Они подошли к дому. Ночь уже вошла в свои права, стало темно, но фасад дома не светился ни одним окном. Не было света и в окне Евдокии Ивановны.
– Что-то у маменьки свет загашен, – с тревогой в голосе сказал Степан, открывая калитку в створе тесовых ворот.
– Да спит, наверное, – беспечно ответила Наталья. – Время-то позднее.
На крыльце сидели Маша и Миша. Она лузгала семечки, а он густо дымил самосадом.
– Маменька где? – сходу спросил Степан.
– У себя, наверное. Они после ужина к себе пошли и не выходили больше. Я все прибрала. У меня везде чистота и порядок, – на всякий случай защитилась Маша.
Испытывая неведомое ему ранее предчувствие, Степан поднялся на второй этаж и вошел в комнату матери. Тотчас раздался его крик с нотками истерии.
– Наташа, Наташа, скорее сюда!
Прошедшая в свою комнату Наталья быстро вернулась и вошла в комнату хозяйки. То, что она увидела, вызвало в ней приступ тошноты. Бледная, с густой синевой вокруг запавших глаз, залитая зловонными испражнениями и рвотой, поперек кровати лежала Евдокия Ивановна. Пальцы рук с синюшными ногтями слегка подрагивали, и только это указывало на то, что она еще жива.
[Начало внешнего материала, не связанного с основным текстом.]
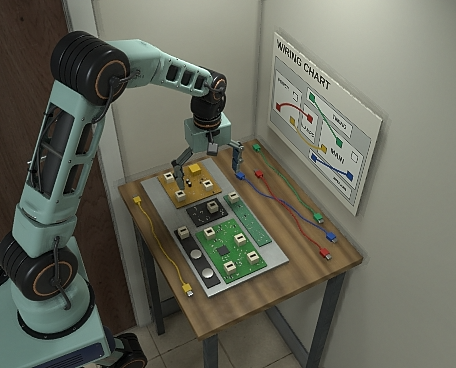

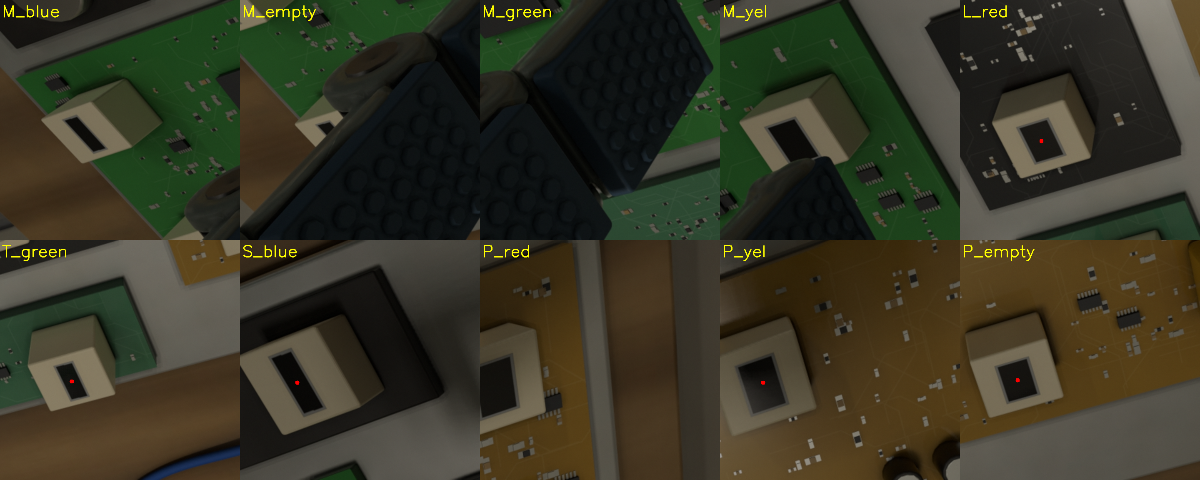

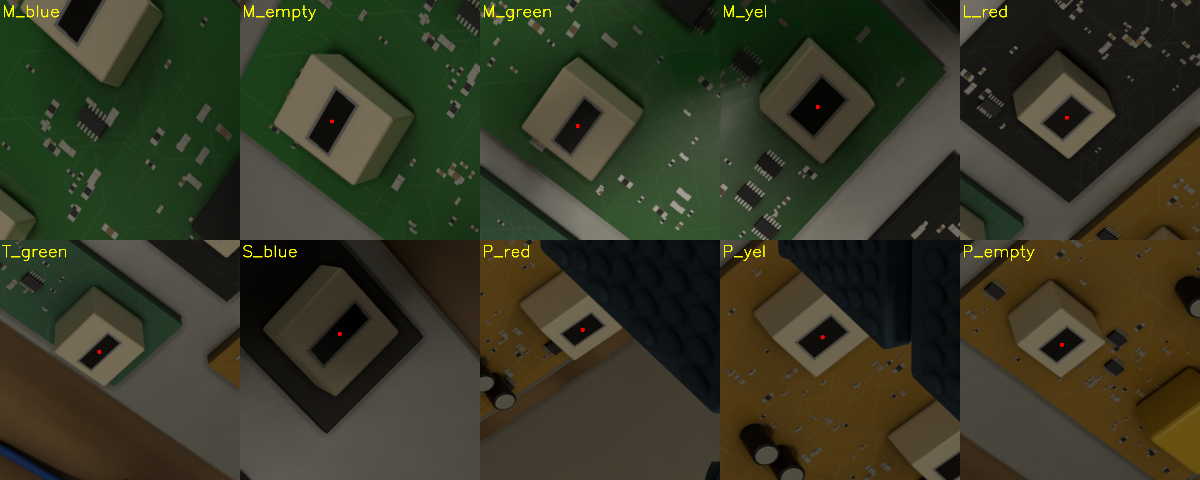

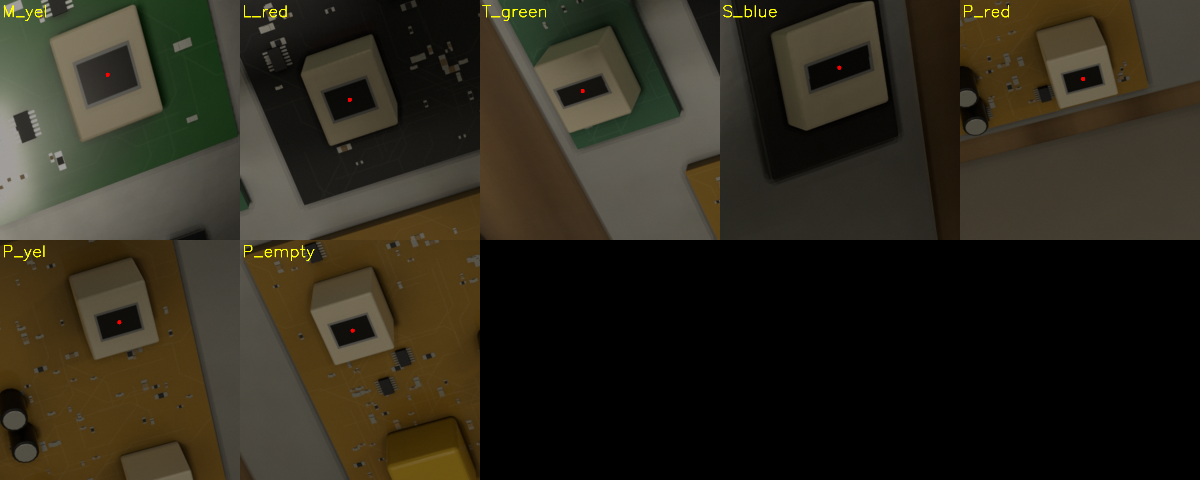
– Наташа, Наташа, – раз за разом повторял Степан, уставившись на нее невидящими расширенными от ужаса глазами.
– За доктором надо послать, – быстро отреагировала Наталья, выходя из комнаты и спускаясь вниз. Отправив Михаила, она назад подниматься не стала, уж слишком мерзким был запах в той комнате.
Доктор, живущий на этой же улице, пришел через четверть часа и лишь констатировал смерть, вызванную отравлением. Он виновато улыбнулся, вот, дескать, пораньше бы, тогда можно было промыть желудок, и, если на то была Господня воля, могли бы спасти. А так, – он безвольно развел руками и написал заключение о смерти, предупредив, что обязан сообщить о смерти из-за отравления в участок.
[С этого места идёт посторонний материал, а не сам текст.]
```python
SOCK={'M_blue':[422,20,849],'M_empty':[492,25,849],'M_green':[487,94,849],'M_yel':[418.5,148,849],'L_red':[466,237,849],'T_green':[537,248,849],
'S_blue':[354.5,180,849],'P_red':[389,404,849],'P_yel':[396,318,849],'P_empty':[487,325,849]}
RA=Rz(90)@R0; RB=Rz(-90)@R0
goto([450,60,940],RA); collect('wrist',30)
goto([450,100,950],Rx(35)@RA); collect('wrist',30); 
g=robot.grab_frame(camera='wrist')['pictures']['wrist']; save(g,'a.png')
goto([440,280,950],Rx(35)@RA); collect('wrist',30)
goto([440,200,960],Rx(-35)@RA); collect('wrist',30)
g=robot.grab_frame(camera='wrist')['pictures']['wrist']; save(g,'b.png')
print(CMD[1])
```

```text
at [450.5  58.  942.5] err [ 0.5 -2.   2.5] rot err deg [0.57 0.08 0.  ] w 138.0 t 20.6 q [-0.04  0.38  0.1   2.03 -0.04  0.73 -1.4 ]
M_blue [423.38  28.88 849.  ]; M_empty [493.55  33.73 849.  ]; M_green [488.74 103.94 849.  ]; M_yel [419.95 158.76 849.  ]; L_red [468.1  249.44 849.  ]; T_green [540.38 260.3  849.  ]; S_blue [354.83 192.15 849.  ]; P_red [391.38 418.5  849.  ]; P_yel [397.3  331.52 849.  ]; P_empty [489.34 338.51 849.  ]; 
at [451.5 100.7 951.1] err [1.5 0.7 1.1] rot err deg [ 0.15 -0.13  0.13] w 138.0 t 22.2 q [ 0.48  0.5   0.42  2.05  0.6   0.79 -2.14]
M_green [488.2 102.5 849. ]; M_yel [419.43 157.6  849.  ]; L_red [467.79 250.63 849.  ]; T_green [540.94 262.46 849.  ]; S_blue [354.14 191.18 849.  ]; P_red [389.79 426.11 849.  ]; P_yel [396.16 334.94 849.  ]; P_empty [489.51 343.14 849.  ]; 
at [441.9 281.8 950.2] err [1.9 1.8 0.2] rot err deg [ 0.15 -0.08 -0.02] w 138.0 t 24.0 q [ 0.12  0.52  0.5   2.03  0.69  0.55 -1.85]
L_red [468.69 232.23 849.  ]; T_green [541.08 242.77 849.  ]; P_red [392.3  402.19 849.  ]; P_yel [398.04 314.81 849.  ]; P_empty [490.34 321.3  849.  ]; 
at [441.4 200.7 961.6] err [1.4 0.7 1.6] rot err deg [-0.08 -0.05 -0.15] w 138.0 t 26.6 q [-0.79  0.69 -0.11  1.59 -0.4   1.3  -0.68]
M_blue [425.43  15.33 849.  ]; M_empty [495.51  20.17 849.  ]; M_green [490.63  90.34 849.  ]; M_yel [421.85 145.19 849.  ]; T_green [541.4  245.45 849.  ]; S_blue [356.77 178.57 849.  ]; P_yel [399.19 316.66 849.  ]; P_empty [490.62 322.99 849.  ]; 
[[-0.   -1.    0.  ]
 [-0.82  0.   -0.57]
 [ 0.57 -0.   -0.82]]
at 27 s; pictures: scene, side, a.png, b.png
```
На службу Степан эти дни не ходил. Был занят подготовкой к похоронам, а потом их проведением. Приходил пристав, допросил всех обитателей дома, особенно пристрастно Машу, поскольку она и собирала, и готовила грибы, но та так искренне была огорчена и напугана, что он оставил ее в покое. В той же манере он попытался допросить и Наталью, поскольку и она была причастна, но был вынужден отступить под напором ее аргументов, эрудиции и интеллекта. То, что ядовитый гриб достался именно Евдокии Ивановне, чистая случайность. Ели их все, в том числе и прислуга. Допрос перешел в приватную беседу, и пристав не нашел причин, из-за которых Наталья могла отравить свою хозяйку. Состава преступления не было выявлено, смерть наступила вследствие непреднамеренного употребления в пищу ядовитых грибов, и дело, так и не начавшись, было закрыто. В положенное время рабу Божью Евдокию отпели в местной церквушке и похоронили рядом с мужем. На поминальном обеде народу было мало, в основном старушки, соседки по улице. Родни у них не было, подруг уже растеряла, осталась одна-единственная. На девять дней пришлось для людности пригласить монашек, но потом и сами были не рады. Их застолье было сродни пьяному. Только страсти разжигал не алкоголь, а пение. После каждой пропетой христианской песни или молитвы они входили все в больший раж, а аппетит их с каждым съеденным куском все увеличивался. Наталья с Марией едва поспевали наполнять моментально пустеющие тарелки. Наконец Наталье это надоело.
– Все, Маша, хватит. Мы все равно не набьем их ненасытные утробы. Убирай все со стола, ставим на стол булочки и кисель. Пора и честь знать.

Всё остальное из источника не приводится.